From the March 19, 2012, issue of NR.

The Founders of this country, according to lore, created a system in which federal and state power balanced each other. During the New Deal, however, the Supreme Court stopped maintaining that balance. In Wickard v. Filburn (1942), the Court allowed the federal government to shove the states aside to regulate purely intrastate activity (specifically, to tell a farmer to stop growing wheat to feed his cattle). Since that time, the federal government has seized more and more power at the expense of the states. In recent years, however, the Court has tried to move back toward the Founders’ view of the rights and dignity of the states.

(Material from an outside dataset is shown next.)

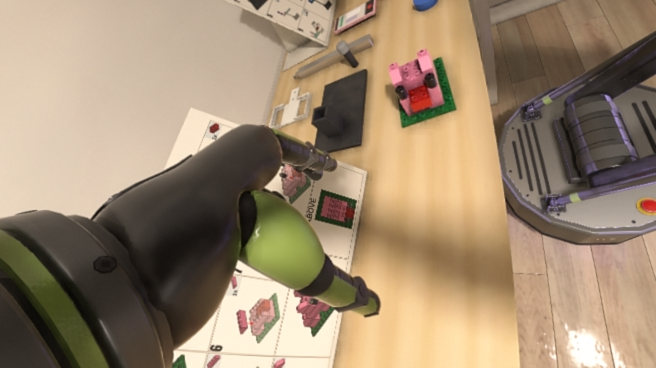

Michael S. Greve, a scholar at the American Enterprise Institute, has written The Upside-Down Constitution to tell you that all of the above is wrong. “Balance” is precisely the wrong way to look at the constitutional allocation of responsibilities, implying as it does that the state usurpation of a federal power could somehow compensate for the federal usurpation of a state power. The Constitution established a division rather than a balance of powers, and it did so not to protect the interests of the states but to safeguard accountability and competition (although the Founders did not use those exact words).

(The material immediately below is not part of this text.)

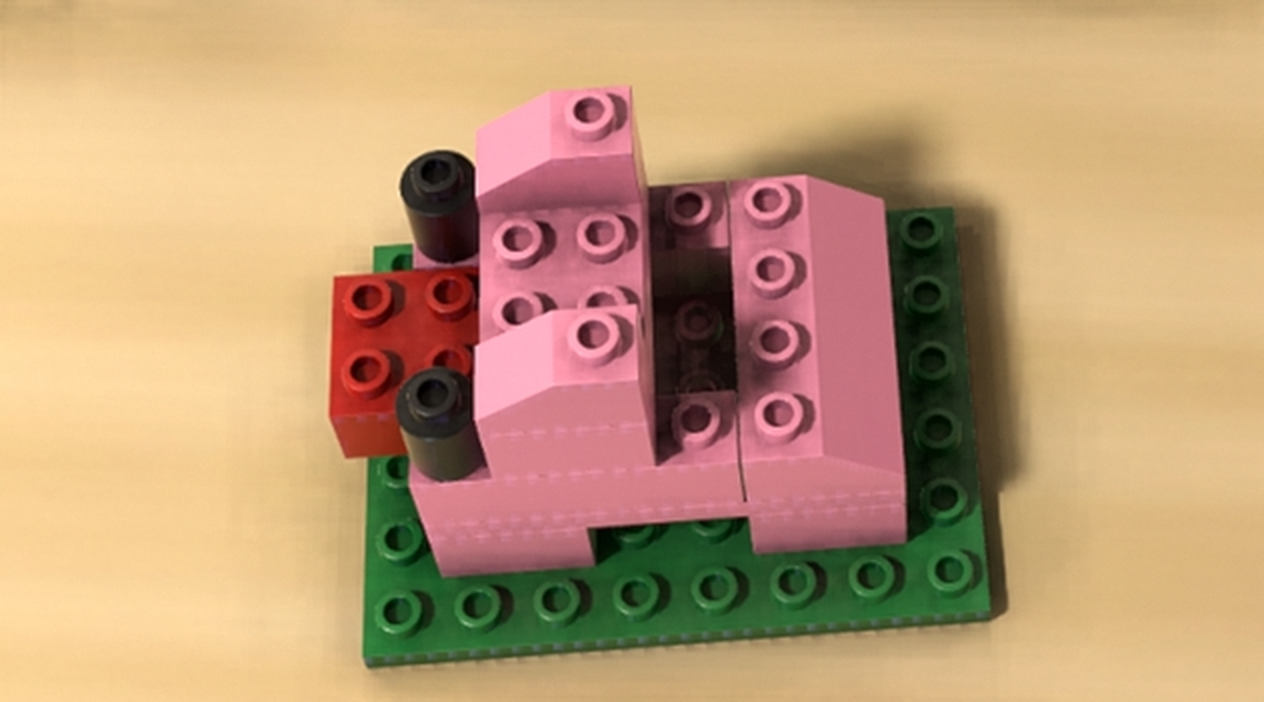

Thus, under the Constitution, the federal government exercises its limited powers by acting directly on people rather than through the states. That way, if a governmental function is performed badly, one level of government may be held responsible: The federal government cannot blame states’ foot-dragging while the states blame poor federal leadership.

For an example of the Constitution’s protection of competition and commerce, consider its limits on states’ taxing powers. Several provisions of the Constitution block state governments from taxing economic activity outside their borders. The Constitution does not harmonize tax rates among states (something many modern constitutions do for subnational units of government). And it forbids states to enter a compact to harmonize their rates without congressional approval. So people and businesses can move to low-tax states; states must therefore compete with one another for residents; and that competition produces favorable conditions for the growth of commerce.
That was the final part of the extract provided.